Durante anos, eu saía do Campo Limpo, na periferia da capital, onde cresci, e ia ter aulas no conjunto aquático Caio Pompeu de Toledo, que fica no complexo, a 18 quilômetros. Duas ou três vezes na semana. Não só eu, como outros jovens faziam caminhos semelhantes, vindos de outros cantos da cidade.

Nunca tive desempenho que despertasse atenção, o que não significa que a natação não ajudou a formar quem sou hoje e não mudou a vida de muita gente. As pequenas revoluções do esporte são coisas que alguns "gestores" não conseguem compreender porque, quando olham para pessoas, enxergam linhas indiscerníveis de uma grande planilha de Excel.

No projeto do governador João Doria, a área do conjunto aquático - com piscina olímpica, tanque para saltos, arquibancada para milhares de pessoas para competições, entre outras estruturas - vai dar lugar a torres de hotel, escritórios e um centro de compras a céu aberto.

Todo complexo vai inverter sua lógica de ser um espaço de formação e competição esportiva para dar lugar a uma arena multiuso e um shopping center. O edital de concessão para a iniciativa privada por 35 anos obriga apenas a construção de quatro quadras poliesportivas abertas e uma pista de skate, além da arena - cujo grande filão serão os shows, não os jogos.

Como o esporte só é prioridade em propagandas eleitorais, o Constâncio Vaz Guimarães foi tendo problemas estruturais e de recursos humanos pela falta de dinheiro. É a política do fato consumado: deprecia-se para justificar a venda.

As piscinas chegaram a ficar restritas a atletas com treinadores porque o poder público não garantia estrutura para a utilização pela população comum, como apontou a coluna Olhar Olímpico, de Demétrio Vecchioli, aqui do UOL, que cobre sistematicamente o tema.

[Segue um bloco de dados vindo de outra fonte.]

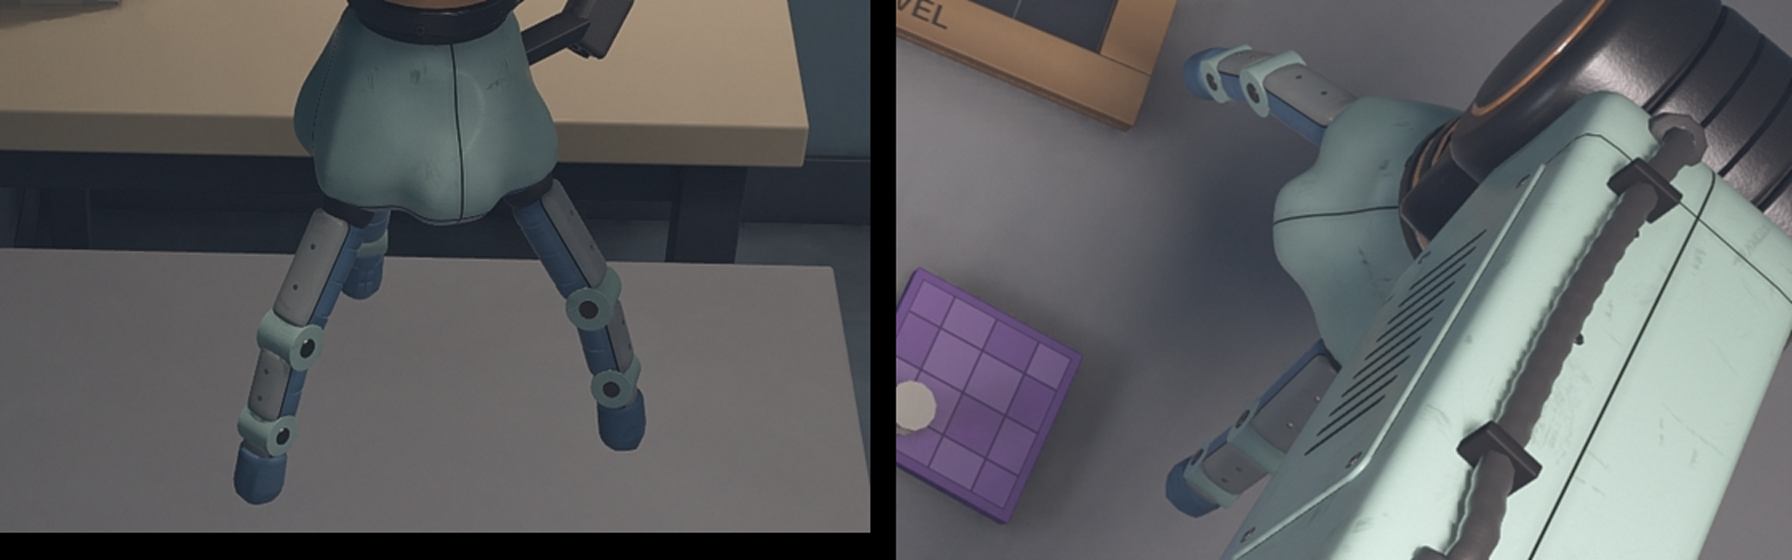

Em troca, o governo promete investir em outros complexos aquáticos, como o Baby Barione, na Água Branca. Já competi por lá e não é, nem de longe, a mesma coisa. Precisaríamos multiplicar os espaços, não reduzi-los. Não apenas para ganhar medalhas a cada quatro anos Olimpíadas, mas para possibilitar que cada criança e jovem vença, todos os dias, na busca por uma vida com mais qualidade.

Ideia estúpida por ideia estúpida, se o governo quer fazer caixa e ampliar as possibilidades para um grande empreendimento, melhor seria entregar o imenso terreno do Palácio dos Bandeirantes, sede do governo paulista, localizado no nobre bairro do Morumbi, à iniciativa privada.

Entregar, não, devolver, porque ele nasceu para sediar a Universidade "Fundação Conde Francisco Matarazzo" e, com o fim do projeto, foi transformada em sede do governo.

Claro que o edifício é parcialmente tombado pelo patrimônio e o zoneamento daquela região riquíssima talvez não permitisse a construção de uma "área multiuso". Mas se foi negado o tombamento do Constâncio Vaz Guimarães por uma decisão política e considerando que quem manda em São Paulo é a especulação imobiliária, tudo pode ser resolvido.

Daí a sede do governo paulista poderia voltar, mais de cinco décadas depois, ao majestoso palacete do bairro dos Campos Elíseos.

Estando longe da bolha da alta classe e a algumas quadras da maior cracolândia da cidade e da Favela do Moinho, talvez o governador tomasse contato com o povo. E entendesse que vidas poderiam ser transformadas se a prioridade do governo fosse mais o fomento ao esporte e menos ações pirotécnicas com o objetivo de pavimentar seu caminho ao Palácio do Planalto.

Se o Ibirapuera for um ensaio do que será uma gestão Doria na Presidência, a Amazônia pode virar um grande shopping center.